Was haben ein Grauer Star, ein Kind in einem Altkleidercontainer und eine Sexpuppe gemeinsam? Mit ihnen haben die HernerMülldetektive zu tun, die im Auftrag vom Entsorgung Herne im Stadtgebiet unterwegs sind. Die WAZ hat sie bei ihrer Arbeit getroffen.

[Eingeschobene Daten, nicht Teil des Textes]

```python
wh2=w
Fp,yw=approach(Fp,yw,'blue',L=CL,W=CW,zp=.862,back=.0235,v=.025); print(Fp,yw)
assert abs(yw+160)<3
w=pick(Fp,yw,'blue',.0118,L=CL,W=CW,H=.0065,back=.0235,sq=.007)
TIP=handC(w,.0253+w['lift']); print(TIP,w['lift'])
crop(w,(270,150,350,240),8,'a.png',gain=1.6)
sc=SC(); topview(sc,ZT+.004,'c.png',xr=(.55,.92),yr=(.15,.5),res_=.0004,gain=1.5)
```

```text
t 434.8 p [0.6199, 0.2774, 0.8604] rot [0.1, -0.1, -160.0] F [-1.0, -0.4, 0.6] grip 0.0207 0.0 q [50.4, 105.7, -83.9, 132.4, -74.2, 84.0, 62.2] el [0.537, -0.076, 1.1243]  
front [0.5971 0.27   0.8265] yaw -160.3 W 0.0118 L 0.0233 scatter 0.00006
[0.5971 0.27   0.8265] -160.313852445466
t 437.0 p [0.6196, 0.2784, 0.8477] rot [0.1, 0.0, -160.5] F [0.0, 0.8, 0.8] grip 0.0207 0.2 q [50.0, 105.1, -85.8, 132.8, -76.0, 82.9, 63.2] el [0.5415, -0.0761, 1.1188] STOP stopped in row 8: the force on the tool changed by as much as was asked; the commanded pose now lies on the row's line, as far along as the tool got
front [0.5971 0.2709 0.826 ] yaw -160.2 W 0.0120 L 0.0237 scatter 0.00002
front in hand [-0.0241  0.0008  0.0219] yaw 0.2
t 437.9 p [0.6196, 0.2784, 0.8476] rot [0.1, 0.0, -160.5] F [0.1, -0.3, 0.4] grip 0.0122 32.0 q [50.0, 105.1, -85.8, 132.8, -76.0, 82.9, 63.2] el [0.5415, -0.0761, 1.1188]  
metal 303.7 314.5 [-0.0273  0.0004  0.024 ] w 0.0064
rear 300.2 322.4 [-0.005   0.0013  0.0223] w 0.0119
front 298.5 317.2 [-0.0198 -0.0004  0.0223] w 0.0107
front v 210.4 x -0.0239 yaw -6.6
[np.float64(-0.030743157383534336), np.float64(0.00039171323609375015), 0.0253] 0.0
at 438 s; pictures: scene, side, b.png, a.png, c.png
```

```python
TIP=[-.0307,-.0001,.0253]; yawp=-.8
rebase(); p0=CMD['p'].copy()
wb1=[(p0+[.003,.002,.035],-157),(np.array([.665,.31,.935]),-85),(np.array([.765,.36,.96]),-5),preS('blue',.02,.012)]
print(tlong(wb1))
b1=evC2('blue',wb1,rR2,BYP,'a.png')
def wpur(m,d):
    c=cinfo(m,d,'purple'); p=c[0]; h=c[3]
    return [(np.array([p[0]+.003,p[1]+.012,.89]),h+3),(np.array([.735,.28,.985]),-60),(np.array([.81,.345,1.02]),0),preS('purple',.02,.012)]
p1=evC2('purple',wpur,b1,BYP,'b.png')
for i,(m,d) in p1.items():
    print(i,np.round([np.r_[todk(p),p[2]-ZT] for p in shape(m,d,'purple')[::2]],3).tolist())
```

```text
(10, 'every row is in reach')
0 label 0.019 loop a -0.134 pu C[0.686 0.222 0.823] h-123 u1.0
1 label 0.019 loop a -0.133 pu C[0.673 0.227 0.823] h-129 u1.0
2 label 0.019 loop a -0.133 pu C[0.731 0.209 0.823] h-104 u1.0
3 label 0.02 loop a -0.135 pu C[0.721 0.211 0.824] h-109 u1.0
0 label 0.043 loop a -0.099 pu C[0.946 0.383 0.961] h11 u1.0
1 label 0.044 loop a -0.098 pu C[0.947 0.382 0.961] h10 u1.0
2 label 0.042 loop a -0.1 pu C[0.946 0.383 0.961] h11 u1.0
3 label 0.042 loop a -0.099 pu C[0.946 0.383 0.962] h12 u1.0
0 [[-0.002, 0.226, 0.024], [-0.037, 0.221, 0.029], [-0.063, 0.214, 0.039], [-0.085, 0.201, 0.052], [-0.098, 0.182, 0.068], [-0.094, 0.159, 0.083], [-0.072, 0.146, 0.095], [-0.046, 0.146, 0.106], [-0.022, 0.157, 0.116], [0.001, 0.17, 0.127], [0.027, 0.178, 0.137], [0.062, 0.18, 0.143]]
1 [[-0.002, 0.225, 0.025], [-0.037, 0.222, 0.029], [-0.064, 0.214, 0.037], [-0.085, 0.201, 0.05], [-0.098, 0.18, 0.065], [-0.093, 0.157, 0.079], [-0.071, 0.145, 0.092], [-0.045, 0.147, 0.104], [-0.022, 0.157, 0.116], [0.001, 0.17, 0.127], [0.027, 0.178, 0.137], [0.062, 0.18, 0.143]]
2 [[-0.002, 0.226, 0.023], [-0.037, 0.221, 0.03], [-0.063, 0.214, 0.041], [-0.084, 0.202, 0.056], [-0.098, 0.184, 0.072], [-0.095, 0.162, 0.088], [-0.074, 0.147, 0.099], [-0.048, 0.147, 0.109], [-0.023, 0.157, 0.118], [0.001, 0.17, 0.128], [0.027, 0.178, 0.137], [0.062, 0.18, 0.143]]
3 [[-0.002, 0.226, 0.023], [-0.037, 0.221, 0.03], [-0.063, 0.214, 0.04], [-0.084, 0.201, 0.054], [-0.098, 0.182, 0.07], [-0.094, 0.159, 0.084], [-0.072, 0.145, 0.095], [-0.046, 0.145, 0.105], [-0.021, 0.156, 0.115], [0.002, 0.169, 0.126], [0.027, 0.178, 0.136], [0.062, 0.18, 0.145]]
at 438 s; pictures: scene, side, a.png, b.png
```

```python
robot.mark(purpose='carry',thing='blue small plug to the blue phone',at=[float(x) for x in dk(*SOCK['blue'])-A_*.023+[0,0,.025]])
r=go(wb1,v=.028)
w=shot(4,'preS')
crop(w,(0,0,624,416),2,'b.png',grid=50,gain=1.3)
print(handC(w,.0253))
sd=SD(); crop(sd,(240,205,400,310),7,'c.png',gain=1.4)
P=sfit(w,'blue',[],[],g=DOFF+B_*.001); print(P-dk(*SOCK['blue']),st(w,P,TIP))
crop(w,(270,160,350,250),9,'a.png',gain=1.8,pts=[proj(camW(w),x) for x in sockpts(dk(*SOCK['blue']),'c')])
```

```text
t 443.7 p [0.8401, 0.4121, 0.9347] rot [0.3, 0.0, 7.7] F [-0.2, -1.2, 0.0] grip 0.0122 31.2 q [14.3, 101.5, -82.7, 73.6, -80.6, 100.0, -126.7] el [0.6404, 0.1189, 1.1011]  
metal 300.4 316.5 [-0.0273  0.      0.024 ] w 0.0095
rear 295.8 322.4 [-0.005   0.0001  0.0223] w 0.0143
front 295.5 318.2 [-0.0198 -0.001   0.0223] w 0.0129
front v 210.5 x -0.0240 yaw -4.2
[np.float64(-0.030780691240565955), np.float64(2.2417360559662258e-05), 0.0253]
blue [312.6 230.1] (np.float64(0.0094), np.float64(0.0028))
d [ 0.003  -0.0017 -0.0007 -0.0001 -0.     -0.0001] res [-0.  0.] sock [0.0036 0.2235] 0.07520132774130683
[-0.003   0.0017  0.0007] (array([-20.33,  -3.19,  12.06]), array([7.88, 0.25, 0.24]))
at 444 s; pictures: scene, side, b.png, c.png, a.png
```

Das ist ein Stillleben der ärgerlichen Sorte: Ein Glastisch, eine Matratze, die Plastikfächer einer Besteckschublade, Styroporquader, Altglas, eine Tüte Restmüll – von Kleinkram wie Kronkorken, Kindersocken oder einem Sicherheitsschuh mal ganz zu schweigen. Dieses Bild bietet sich Maik Kämper, Guido Thiel und Alexander Rapp an einem Morgen am Wertstoffstandort an der Herzogstraße in Eickel. Überrascht sind die drei angesichts dieser Funde nicht, dieser Standort gehört für Entsorgung Herne zu den Brennpunkten, wenn es um die illegale Müllentsorgung geht. Deshalb ist er für die Mülldetektive ein Fixpunkt bei ihrer Arbeit. „Zweimal in der Woche sind wir bestimmt hier“, erzählt Thiel.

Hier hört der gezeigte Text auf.